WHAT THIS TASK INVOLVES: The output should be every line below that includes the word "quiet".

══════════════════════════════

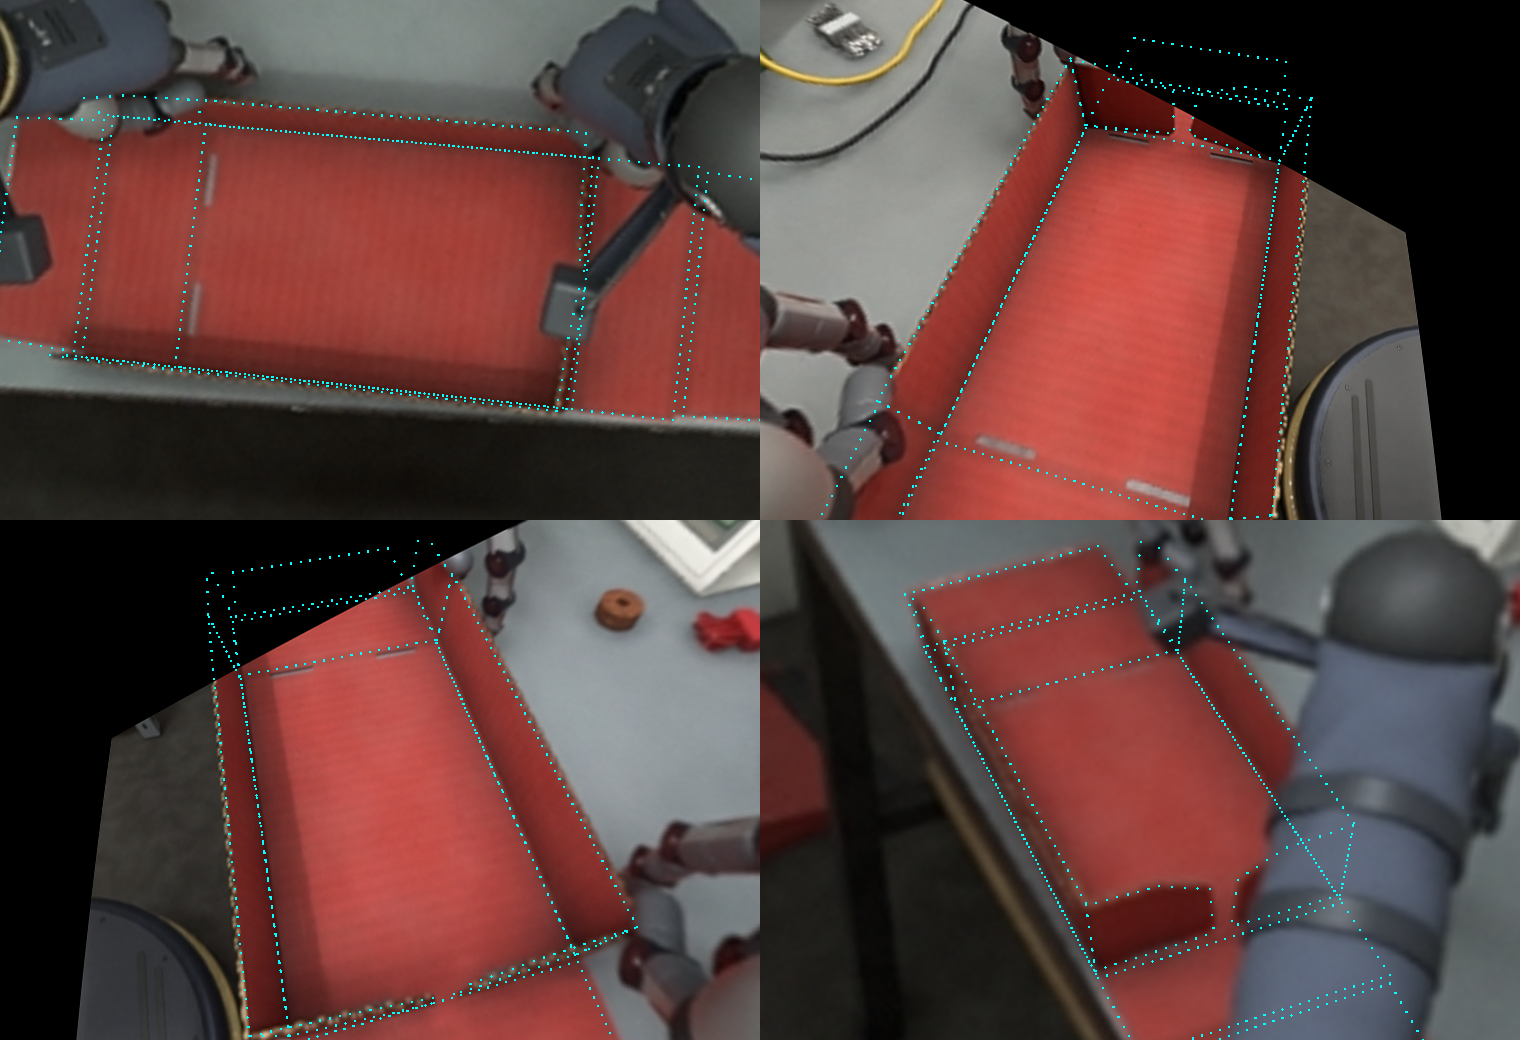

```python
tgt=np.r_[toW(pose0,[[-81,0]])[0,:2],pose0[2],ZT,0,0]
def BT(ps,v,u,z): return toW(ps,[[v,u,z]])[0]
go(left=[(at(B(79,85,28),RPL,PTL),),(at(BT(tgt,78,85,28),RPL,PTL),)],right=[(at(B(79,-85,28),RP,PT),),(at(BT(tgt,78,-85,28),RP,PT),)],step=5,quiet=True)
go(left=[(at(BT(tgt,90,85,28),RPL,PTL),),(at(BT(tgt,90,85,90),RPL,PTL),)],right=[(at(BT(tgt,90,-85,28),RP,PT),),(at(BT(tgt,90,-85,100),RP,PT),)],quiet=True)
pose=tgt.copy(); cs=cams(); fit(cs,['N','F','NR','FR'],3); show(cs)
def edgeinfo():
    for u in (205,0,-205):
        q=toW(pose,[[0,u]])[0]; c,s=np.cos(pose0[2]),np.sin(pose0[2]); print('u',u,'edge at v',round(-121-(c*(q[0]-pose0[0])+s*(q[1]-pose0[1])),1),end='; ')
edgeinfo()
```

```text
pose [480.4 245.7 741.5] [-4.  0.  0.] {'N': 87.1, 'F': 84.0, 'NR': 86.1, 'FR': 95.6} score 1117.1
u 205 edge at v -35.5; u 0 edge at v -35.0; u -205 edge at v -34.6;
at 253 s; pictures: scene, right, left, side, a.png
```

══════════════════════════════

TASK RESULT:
go(left=[(at(B(79,85,28),RPL,PTL),),(at(BT(tgt,78,85,28),RPL,PTL),)],right=[(at(B(79,-85,28),RP,PT),),(at(BT(tgt,78,-85,28),RP,PT),)],step=5,quiet=True)
go(left=[(at(BT(tgt,90,85,28),RPL,PTL),),(at(BT(tgt,90,85,90),RPL,PTL),)],right=[(at(BT(tgt,90,-85,28),RP,PT),),(at(BT(tgt,90,-85,100),RP,PT),)],quiet=True)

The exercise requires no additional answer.